- Abbreviation: NRPR (English) НРПР (Russian)
- Leader: Nikolay Lysenko
- Founded: 8 April 1990 (as RPPR) 31 October 1991 (as NRPR)
- Dissolved: 31 December 1998
- Split from: NPF "Pamyat"
- Succeeded by: Freedom Party
- Headquarters: Saint Petersburg, Russia
- Paramilitary wing: Russian National Legion
- Ideology: Solzhenitsynism Russian ultranationalism Orthodox Christian nationalism Socialist market economy Mononationalism Anti-internationalism Anti-cosmopolitanism Anti-atheism Anti-communism Anti-Caucasian sentiment Anti-Yeltsinism
- Political position: Far-right
- Coalition: National Salvation Front (until July 1993)
- Colours: Black Gold White

= National Republican Party of Russia =

The National Republican Party of Russia (NRPR; Национально-республиканская партия России; НРПР; Natsionalno-respublikanskaya partiya Rossii, NRPR), before 1991 Republican People's Party of Russia (RPPR; Республиканская народная партия России; РНПР; Respublikanskaya narodnaya partiya Rossii, RNPR), was a far-right nationalist party in Russia, founded in 1990 in Leningrad by Nikolai Lysenko. It was one of the most prominent Russian radical nationalist organizations of the time. It advocate the construction of a unitary state and a mono-national society in Russia with a "Chinese-style" economy, with the mandatory suppression of all forms of "cosmopolitism" and "internationalism".
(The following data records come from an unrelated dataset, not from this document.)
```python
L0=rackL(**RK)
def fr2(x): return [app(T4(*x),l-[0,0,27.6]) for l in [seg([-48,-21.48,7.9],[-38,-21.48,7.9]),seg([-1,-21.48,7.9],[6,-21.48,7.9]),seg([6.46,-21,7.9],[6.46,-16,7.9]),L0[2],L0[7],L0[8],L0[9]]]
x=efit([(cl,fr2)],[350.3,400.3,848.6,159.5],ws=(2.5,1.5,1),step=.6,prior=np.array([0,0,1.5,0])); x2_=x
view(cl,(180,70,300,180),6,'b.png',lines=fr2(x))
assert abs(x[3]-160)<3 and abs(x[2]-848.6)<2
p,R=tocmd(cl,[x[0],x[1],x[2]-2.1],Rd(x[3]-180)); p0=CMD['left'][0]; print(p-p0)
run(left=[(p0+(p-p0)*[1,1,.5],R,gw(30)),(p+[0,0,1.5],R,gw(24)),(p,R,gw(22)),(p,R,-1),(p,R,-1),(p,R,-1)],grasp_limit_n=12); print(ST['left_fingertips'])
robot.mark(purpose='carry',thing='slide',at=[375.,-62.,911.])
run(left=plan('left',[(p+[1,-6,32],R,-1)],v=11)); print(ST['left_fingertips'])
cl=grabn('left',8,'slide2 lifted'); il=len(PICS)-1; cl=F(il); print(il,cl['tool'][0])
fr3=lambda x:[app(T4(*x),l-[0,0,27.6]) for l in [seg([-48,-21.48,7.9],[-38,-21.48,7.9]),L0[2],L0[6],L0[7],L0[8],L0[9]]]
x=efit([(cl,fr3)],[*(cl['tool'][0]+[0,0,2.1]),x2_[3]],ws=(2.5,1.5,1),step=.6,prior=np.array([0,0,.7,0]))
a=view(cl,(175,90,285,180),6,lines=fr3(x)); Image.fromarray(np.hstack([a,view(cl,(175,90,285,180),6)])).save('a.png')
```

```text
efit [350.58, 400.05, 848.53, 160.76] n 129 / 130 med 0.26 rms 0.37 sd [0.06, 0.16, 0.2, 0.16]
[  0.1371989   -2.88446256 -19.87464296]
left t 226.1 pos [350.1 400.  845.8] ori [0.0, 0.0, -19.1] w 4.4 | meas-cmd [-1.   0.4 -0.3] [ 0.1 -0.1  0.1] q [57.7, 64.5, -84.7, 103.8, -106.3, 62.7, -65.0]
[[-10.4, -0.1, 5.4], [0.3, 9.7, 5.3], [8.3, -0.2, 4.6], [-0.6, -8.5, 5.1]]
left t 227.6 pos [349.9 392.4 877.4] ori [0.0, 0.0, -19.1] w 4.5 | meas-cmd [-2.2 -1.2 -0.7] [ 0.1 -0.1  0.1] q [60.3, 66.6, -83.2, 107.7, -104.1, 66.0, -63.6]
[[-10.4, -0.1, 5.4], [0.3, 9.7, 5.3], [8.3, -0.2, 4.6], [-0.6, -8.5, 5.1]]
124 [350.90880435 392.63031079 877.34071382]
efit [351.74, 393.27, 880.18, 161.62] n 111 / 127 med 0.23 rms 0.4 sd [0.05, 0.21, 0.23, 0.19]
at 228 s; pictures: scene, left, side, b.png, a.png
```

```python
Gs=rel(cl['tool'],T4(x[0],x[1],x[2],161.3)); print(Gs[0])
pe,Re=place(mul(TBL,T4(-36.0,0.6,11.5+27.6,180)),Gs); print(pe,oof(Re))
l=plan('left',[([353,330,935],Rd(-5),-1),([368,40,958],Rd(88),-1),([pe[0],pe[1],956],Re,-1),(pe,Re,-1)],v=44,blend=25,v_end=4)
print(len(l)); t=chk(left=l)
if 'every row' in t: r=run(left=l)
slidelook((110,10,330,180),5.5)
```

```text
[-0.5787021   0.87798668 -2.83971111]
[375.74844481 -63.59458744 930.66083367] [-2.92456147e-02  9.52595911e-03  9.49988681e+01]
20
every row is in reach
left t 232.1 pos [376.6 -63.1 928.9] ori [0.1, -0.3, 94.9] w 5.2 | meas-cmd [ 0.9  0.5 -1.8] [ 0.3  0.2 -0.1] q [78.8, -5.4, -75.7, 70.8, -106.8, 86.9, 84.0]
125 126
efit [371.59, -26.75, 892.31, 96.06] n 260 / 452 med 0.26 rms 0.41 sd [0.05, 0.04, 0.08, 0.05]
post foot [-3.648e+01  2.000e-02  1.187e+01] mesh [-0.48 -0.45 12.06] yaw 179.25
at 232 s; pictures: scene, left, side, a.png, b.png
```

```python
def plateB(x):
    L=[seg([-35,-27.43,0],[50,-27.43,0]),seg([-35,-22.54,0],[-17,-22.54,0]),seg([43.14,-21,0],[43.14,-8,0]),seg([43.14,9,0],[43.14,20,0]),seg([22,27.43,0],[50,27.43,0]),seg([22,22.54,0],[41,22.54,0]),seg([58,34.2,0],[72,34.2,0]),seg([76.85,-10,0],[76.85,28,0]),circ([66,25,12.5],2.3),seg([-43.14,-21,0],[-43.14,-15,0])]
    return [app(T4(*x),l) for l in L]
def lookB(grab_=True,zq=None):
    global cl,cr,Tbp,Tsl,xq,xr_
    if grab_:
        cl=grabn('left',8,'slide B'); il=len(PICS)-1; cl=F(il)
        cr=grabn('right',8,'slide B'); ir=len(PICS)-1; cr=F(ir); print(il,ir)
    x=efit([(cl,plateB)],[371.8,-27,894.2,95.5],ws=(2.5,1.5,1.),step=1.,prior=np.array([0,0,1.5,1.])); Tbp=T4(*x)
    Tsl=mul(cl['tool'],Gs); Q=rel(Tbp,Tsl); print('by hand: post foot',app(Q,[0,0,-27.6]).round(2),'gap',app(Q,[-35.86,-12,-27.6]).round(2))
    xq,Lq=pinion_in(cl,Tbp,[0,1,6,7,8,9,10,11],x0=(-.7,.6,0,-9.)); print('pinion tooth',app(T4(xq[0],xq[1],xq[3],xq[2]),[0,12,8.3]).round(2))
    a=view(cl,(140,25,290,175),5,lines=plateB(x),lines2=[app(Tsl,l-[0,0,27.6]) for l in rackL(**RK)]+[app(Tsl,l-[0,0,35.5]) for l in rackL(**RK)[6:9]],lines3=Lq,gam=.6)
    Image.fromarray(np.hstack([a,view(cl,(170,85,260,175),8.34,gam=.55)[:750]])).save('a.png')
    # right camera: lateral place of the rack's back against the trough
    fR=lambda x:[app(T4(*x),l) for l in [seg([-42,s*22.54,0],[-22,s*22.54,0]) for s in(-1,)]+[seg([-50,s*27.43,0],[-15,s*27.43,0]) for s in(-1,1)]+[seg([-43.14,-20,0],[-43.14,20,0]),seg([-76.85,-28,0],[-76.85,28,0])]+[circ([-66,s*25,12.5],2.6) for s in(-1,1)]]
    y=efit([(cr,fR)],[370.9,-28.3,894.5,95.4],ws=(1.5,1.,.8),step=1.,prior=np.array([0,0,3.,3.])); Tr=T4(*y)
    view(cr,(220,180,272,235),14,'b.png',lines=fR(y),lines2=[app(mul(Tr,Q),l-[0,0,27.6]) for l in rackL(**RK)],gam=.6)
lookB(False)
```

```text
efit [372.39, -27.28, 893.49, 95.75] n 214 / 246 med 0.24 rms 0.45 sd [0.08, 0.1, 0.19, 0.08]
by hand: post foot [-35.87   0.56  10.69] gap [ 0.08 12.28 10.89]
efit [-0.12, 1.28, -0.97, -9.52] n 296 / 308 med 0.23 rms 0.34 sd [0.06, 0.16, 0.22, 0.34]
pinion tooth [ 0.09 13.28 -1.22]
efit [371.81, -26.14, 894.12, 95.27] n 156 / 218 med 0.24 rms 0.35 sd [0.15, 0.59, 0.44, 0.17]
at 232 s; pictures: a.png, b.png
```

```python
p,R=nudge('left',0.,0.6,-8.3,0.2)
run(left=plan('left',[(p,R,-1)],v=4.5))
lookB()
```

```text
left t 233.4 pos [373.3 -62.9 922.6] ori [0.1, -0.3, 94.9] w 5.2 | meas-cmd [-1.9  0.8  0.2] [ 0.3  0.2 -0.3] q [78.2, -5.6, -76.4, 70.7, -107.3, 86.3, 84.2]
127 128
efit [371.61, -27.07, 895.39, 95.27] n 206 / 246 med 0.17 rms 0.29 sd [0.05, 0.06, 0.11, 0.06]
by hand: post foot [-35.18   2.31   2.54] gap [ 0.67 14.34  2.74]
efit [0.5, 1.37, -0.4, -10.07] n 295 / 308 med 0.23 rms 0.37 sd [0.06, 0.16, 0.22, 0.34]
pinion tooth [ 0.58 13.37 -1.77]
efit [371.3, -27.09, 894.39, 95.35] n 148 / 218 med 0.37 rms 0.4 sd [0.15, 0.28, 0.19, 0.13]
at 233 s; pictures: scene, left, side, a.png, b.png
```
The militants of the National Republican Party of Russia who formed the Russian National Legion took part in the War in Transnistria on the side of the separatists and the Yugoslav wars on the Serbian side. 6 party members were killed in the war. The party belonged to the united national-communist National Salvation Front. The National Republican Party could not participate in the 1993 State Duma election as it failed to gather the necessary 6 000 signatures of supporters but its leader Lysenko ran in the Engels single-mandate constituency and was elected to the State Duma. At the 4th party congress on 3 December 1994 the party split into two factions. In 1995 the party run in the State Duma election but disintegrated after the arrest of Nikolay Lysenko in 1996. NRPR was officially de-registered on 31 December 1998. The Yuri Belyayev faction re-registered in 2000 as the new far-right Freedom Party.